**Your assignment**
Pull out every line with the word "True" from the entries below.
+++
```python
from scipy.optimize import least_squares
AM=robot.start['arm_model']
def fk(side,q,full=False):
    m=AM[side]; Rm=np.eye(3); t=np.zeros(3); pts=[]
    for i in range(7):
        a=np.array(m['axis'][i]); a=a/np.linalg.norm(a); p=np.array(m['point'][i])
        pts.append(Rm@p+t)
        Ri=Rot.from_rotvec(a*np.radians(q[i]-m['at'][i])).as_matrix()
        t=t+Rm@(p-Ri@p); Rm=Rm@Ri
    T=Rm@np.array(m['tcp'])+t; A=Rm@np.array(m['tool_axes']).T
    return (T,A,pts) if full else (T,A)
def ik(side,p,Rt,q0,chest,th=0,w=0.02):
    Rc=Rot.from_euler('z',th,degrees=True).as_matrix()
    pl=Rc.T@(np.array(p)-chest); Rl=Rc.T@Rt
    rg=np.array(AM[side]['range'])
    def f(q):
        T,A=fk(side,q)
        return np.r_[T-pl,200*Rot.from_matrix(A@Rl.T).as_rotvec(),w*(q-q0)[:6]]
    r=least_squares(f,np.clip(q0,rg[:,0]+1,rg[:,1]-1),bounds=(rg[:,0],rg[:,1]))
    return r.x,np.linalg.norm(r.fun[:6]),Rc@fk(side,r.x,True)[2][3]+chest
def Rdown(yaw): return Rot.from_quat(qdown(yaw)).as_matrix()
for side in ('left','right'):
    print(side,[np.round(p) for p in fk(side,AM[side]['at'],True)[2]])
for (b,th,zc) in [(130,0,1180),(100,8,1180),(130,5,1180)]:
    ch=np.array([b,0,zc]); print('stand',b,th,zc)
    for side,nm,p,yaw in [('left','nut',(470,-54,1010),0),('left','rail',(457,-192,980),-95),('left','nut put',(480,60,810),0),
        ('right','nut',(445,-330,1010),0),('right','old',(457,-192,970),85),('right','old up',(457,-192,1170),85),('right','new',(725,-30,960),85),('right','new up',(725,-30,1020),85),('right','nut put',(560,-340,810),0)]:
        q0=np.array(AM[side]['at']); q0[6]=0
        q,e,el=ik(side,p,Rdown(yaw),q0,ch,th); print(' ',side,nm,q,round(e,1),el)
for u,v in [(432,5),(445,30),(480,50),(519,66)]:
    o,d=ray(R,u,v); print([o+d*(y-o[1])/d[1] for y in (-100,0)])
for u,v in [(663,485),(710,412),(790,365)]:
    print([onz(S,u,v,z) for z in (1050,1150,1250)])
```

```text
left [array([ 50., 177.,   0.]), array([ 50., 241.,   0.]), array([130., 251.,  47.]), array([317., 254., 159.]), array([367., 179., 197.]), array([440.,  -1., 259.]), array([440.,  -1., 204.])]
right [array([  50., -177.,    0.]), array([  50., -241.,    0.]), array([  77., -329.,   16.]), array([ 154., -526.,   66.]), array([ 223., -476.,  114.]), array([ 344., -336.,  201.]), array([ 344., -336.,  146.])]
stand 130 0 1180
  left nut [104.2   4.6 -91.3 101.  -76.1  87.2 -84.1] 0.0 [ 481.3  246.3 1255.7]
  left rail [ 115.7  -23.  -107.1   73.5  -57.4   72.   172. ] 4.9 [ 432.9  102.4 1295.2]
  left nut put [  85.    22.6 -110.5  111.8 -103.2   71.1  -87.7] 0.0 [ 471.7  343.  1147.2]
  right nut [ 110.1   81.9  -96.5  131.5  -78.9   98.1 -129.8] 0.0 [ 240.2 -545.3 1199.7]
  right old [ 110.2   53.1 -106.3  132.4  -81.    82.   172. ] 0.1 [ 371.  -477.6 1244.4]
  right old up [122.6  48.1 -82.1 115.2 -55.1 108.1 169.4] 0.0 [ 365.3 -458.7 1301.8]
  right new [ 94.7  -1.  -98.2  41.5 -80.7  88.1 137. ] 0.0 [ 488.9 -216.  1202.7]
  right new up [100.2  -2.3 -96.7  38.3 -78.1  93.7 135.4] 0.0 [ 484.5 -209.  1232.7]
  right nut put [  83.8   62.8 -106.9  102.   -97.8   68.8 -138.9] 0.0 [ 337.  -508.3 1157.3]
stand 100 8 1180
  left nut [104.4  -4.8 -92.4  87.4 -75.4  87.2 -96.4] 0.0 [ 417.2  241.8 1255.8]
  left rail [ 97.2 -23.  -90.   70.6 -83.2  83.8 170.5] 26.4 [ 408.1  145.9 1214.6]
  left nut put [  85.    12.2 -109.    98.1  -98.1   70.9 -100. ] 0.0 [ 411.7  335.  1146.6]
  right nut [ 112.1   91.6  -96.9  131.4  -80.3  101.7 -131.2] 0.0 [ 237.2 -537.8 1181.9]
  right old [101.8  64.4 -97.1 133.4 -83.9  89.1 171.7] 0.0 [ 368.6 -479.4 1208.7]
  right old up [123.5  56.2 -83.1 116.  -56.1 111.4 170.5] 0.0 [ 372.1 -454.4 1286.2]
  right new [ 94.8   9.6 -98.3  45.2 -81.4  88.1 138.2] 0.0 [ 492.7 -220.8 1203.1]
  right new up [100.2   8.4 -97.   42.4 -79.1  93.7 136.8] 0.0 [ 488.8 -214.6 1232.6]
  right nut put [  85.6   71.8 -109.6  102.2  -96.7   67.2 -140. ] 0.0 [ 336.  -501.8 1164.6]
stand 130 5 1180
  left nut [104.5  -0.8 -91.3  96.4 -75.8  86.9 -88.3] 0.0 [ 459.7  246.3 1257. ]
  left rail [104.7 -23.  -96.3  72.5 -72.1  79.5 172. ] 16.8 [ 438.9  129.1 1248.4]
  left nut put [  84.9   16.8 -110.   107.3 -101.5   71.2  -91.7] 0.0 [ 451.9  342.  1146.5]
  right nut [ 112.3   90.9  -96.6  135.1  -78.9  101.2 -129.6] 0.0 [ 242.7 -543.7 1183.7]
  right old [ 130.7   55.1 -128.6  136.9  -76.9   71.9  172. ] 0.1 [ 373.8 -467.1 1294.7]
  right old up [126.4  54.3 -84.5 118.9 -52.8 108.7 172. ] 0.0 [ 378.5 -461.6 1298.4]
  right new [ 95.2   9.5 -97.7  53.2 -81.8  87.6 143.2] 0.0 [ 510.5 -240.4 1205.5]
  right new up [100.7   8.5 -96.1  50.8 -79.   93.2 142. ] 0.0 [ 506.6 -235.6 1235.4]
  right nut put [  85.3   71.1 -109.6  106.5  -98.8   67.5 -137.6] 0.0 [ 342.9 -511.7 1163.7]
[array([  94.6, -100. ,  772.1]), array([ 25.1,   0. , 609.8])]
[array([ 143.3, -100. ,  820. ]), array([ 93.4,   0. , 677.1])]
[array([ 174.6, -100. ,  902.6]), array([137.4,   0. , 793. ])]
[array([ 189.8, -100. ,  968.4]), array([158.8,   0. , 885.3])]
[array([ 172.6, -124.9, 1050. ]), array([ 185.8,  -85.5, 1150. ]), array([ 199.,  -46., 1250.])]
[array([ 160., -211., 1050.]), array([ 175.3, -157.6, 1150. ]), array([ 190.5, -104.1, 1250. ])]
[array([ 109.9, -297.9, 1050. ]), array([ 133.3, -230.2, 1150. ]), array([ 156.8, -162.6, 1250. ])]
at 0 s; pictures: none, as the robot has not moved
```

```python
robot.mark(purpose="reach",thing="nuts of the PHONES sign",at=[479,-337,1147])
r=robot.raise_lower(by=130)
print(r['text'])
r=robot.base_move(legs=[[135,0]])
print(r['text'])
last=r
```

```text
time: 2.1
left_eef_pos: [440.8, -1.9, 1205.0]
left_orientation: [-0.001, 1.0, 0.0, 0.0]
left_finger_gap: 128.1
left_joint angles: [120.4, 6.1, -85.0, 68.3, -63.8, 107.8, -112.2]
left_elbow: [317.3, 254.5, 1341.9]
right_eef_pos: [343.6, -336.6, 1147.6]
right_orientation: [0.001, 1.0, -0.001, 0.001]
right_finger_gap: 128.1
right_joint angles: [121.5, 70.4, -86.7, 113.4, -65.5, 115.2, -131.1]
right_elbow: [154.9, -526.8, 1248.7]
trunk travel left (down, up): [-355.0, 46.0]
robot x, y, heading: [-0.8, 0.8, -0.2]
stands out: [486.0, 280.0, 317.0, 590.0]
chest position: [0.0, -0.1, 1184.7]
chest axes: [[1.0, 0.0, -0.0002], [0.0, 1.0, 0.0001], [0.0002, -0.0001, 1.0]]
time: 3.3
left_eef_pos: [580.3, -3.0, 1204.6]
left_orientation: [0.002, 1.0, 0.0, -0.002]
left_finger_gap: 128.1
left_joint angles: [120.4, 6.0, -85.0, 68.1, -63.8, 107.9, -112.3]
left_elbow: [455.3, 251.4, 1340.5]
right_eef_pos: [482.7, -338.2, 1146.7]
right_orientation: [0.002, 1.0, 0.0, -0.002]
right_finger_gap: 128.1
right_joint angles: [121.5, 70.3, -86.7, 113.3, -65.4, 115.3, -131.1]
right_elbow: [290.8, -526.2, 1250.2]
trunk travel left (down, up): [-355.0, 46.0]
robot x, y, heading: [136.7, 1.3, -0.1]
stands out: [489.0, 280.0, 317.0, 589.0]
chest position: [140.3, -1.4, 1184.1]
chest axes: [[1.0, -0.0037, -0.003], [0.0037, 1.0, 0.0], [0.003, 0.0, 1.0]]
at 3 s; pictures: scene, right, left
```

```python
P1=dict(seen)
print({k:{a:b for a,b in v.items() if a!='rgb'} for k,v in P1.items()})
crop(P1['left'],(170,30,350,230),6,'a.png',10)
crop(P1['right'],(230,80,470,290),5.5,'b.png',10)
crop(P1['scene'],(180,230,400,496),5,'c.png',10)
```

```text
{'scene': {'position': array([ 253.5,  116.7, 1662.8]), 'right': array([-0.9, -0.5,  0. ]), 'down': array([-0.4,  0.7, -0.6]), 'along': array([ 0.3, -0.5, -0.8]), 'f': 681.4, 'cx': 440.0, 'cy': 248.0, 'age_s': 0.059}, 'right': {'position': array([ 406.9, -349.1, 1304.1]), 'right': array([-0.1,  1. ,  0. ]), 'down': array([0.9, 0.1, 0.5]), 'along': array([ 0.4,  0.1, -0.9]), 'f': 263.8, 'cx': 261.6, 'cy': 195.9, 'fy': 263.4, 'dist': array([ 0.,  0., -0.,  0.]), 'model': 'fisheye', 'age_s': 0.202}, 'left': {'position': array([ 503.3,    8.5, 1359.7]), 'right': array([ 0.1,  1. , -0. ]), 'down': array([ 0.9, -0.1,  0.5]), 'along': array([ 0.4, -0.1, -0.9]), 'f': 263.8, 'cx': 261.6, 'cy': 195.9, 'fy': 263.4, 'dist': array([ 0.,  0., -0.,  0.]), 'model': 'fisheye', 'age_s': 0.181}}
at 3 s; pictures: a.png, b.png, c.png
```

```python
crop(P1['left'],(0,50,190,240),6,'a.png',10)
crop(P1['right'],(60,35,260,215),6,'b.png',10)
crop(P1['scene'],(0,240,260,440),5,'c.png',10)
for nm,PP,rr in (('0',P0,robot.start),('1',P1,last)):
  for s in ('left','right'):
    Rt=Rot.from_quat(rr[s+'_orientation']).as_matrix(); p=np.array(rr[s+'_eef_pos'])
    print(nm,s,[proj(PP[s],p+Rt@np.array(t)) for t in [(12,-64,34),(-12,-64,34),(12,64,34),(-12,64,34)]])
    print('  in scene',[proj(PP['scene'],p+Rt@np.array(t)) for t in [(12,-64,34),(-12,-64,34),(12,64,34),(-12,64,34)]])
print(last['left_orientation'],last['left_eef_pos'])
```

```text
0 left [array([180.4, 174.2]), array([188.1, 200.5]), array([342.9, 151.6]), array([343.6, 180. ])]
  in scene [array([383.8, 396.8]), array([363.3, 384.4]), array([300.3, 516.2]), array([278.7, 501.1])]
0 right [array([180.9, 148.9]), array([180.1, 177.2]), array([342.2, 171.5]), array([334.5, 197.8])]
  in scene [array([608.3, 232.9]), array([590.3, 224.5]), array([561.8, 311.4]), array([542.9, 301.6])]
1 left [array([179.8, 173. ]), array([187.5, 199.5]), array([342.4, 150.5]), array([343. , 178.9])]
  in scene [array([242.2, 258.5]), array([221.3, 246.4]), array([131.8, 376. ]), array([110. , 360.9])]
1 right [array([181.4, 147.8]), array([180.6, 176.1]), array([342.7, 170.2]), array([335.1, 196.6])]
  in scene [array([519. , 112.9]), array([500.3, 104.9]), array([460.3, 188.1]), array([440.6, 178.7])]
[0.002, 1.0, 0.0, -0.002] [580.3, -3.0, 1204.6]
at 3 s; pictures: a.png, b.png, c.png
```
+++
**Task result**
    Rc=Rot.from_euler('z',th,degrees=True).as_matrix()
    return r.x,np.linalg.norm(r.fun[:6]),Rc@fk(side,r.x,True)[2][3]+chest
    print(side,[np.round(p) for p in fk(side,AM[side]['at'],True)[2]])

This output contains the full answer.